Both missions failed. But in the process and through a very large budget, the EU built alliances with a number of highly politicized NGOs. Through frameworks such as Partnership for Peace and the European Instrument for Democracy and Human Rights, and via delegation offices in Tel Aviv, Jerusalem and Amman, the EU began bankrolling dozens of NGOs, including the Israeli B’Tselem, Breaking the Silence and Adalah and the hard-core Palestinian political NGO, Applied Research in Jerusalem, which receives close to €1 million annually. This NGO funding was and still is decided in great secrecy and without external oversight.
Within post-Cold War Europe, NGOs, known collectively as civil society, are seen as important contributors to the democratic process, providing alternative voices which are, in theory, untainted by party politics and narrow interests. To this end, select NGOs active in EU member states receive an estimated two billion euros annually from government budgets – a huge amount by any standard.
But not all this funding goes toward strengthening European democracy; the Barcelona framework extended the relationship between EU governments and NGOs to the very different realm of foreign policy – especially with regard to the complex Israeli-Palestinian standoff.
Engagement with a narrow group of political NGOs became a substitute for direct EU interaction with Middle Eastern governments and the wider political spectrum. Thus, the EU-NGO relationship took the form of policy outsourcing or subcontracting, particularly as EU experts and resources in this realm are very limited compared to major countries like the US, UK, France and Germany.
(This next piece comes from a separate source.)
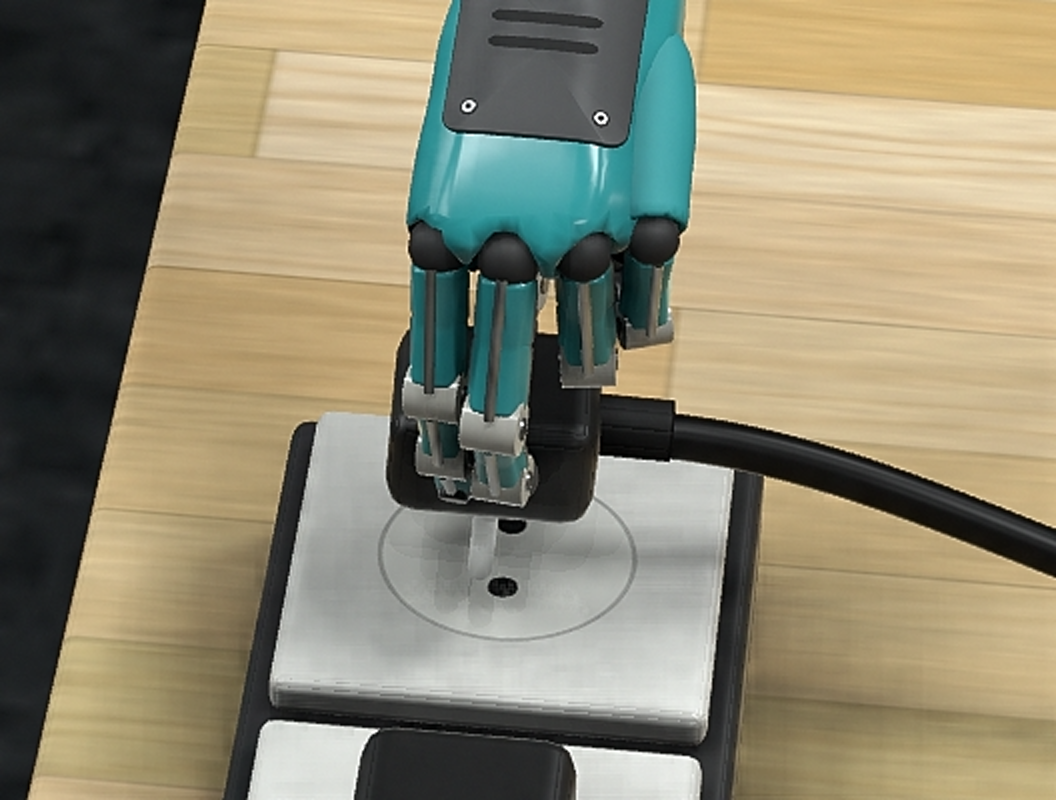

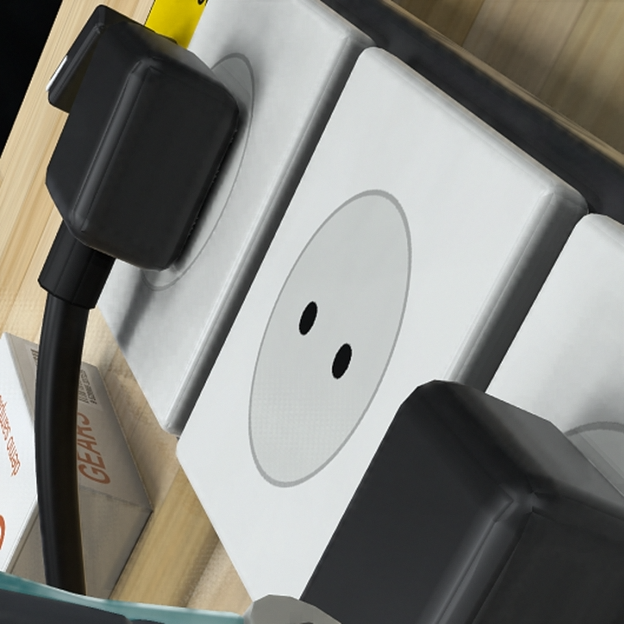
THIS OUTSOURCING and mutual dependence is critical to understanding the ways in which EU officials in Brussels promote their objectives, interests and prejudices regarding the Middle East Peace Process (MEPP in EU-speak), which have remained unchanged in the two decades since the Barcelona conference. For officials in the EU’s Foreign Service, these NGOs are the main point of contact with Israeli society. By making connections, writing reports and providing analyses, NGO officials fill in for the missing EU capabilities, while hundreds of NGO employees, in turn, get EU funding. This creates a kind of vicious circle – the EU funds NGOs, which confirm EU biases and then get more EU funding.
This process reinforces the biases already held among many EU officials, based on the images of Palestinian victimization and overwhelming Israeli power, without counterviews or more nuanced and complex analyses. The Israeli NGO recipients of EU funding are almost exclusively associated with the fringes of the Israeli 1eft. including many fierce critics of government policies. This built-in bias is a central factor in driving right-wing Israeli politicians in efforts to curtail the influence and scope of European NGO funding.
An examination of official EU documents and policies clearly reflect NGO influence on the most sensitive and complex issues, including Jerusalem, the status of Israel’s Arab minorities, construction in Area C of the West Bank, “settler violence” and criticism of Israeli responses to terror attacks. The policy process often begins with documents from the emissaries of the EU and its member states, known as “Heads of Mission” (HoM) reports, and these are then taken up by various EU bodies in Brussels, including the Foreign Affairs Council, under the leadership of the EU’s foreign minister – currently Italy’s Frederica Mogherini, High Representative of the European Union for Foreign Affairs and Security Policy.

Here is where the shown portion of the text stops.